Die Kochbücher standen im Küchenschrank, über dem Ofen, der mit einer Klappe nach oben zu öffnen war. Da stehen sie, während mir meine Mutter die Haare föhnt. Es ist ein Samstag. Wir sind klein und wurden abgeduscht. Die Haare müssen ganz trocken geföhnt werden, sonst erkälte ich mich, sagt meine Mutter. Eine der Wahrheiten, mit denen ich groß werde. Später ist es dann auch so. Mein Bruder trägt einen braun-grün-weiß gestreiften Bademantel, meiner hat in der Erinnerung die Farbe des Bademantels meiner Tochter angenommen. Es ist der Kinderbademantel meiner Freundin, den sie meiner Tochter geschenkt hat. Rot mit pilzförmigen weißen Punkten. Nach dem Föhnen wird der Rollladen herunter gelassen. Es ist Winter. Es ist schon dunkel. Die Höhensonne wird aufgeklappt. Wir ziehen die ovalen Augenschutzklappen aus dunklen Plastik über die Augen. Mein Gummi ist ausgeleiert und muss fester zugeknotet werden. Das Licht wird ausgeschaltet, die Bademäntel werden ausgezogen, der Schalter UV A+B auf der Höhensonne wird gedrückt. Das weiße Licht flackert rhythmisch. Um die Langeweile und die Kälte zu vertreiben, springen wir nackig durch den Raum. Wie lange noch? Wie lange noch? Das ist unser Tanz, zu dem wir mit den Füßen trommeln. Das Licht ist gefährlich. Es darf nicht in die Augen gelangen. Die Brille darf während meines wilden Tanzes nicht verrutschen. Es ist mir etwas unheimlich. Wie lange noch? Es gibt noch den Schalter Rotlicht. Fünf Stäbe beginnen rot-orange zu strahlen und es wird warm, wenn ich auf diesen Schalter drücke. Ich darf mich davor setzen, wenn ich erkältet bin.  Am Ende wird die Höhensonne wieder zugeklappt. ZU. Und in den Schrank gelegt, neben die rote Warmhalteplatte. Höhensonne und Wärmeplatte nutzen das gleiche Kabel. Das mit dem großen Stecker, der in die Geräte gesteckt wird. Die Warmhalteplatte ist leuchtend rot mit orangefarbenen etwas eckigen Spiralen, die in viele kleine unsichtbare Quadrate hinein gemalt sind. Wenn ich dran bin, sonntags den Tisch zu decken, hole ich sie aus dem Schrank und stelle sie mitten auf den Tisch, mitten auf das weiße Tischtuch. Das dicke schwarze Kabel stört die Ästhetik. Darauf kommen die Teller mit dem Weinlaub.

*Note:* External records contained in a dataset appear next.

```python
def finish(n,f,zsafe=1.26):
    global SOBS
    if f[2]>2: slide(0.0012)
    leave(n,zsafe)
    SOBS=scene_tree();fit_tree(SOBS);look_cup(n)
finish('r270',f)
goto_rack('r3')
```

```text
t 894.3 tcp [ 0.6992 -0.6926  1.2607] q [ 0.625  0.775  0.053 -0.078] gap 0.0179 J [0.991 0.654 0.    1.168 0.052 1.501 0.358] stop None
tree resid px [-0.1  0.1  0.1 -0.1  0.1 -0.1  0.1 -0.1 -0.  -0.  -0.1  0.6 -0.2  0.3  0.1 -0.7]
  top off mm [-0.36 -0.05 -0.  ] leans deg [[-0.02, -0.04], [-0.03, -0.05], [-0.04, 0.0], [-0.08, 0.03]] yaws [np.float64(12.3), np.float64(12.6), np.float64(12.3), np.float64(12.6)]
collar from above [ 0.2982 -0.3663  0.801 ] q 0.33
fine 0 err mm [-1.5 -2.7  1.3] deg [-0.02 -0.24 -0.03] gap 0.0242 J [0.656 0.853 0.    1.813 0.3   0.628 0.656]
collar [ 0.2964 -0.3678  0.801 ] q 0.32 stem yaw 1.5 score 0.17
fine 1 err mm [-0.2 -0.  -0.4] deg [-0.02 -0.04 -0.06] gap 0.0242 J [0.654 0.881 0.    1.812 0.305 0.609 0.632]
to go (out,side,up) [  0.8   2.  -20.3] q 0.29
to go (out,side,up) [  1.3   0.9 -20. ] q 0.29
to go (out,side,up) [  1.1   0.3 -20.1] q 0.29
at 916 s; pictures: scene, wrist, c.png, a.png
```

Meine Haushaltsführung lässt in jeglicher Hinsicht zu wünschen übrig. Kein Sonntagsmenü, kein zeitgemäßes Service. Die zusammen gewürfelten Erbstücke müssen herhalten, deren Goldrand durch die Spülmaschine zu zeitgenössischer Kunst mutiert oder gänzlich verschwunden ist. Kein Kirchgang, keine Untertassen, die Kannen sind in den Keller ausgelagert, keine rituellen Tänze vor der Höhensonne, allenfalls Vitamin D Kapseln.

Spätes Sonntagsfrühstück im Wohnzimmer. Meine Tochter hat sich beim Tisch decken gestalterisch ausgelebt. Die rote Becker zum roten Eierbecher zum roten Eierlöffel, dazu das ausgewählt passende Frühstücksbrettchen. In der Tischmitte vor diesem Sitzplatz wird die Erdbeermarmelade platziert, die rote Müslidose und die Äpfel. Vor dem gelben Sitzplatz sammeln sich Käse und Honig, dazu die Erdnussbutter mit dem gelben Deckel, RAPUNZEL lässt grüßen. Wenn es kalt genug ist, gibt es ein Feuer im Kamin. „Mama, ich kann den Tisch doch toll decken“, erwartungsvoll schaut mich meine Tochter an. „Ja, ich bin begeistert“. Das ist eine ehrliche Antwort. Also unerwartet tauchen Dinge auf, wenn wir welche verschwinden lassen. Tröstlich, dass das Verschwinden das Auftauchen mit sich bringt. In denen von Traditionen geleerten Räumen scheint das Andere, das Neue auf. Meine Kinder wachsen nicht mit dem Verschwundenen, sonder mit der kreativen Lust am Aufgetauchten auf, was auch wieder verschwinden wird, um Neuem Platz zu machen.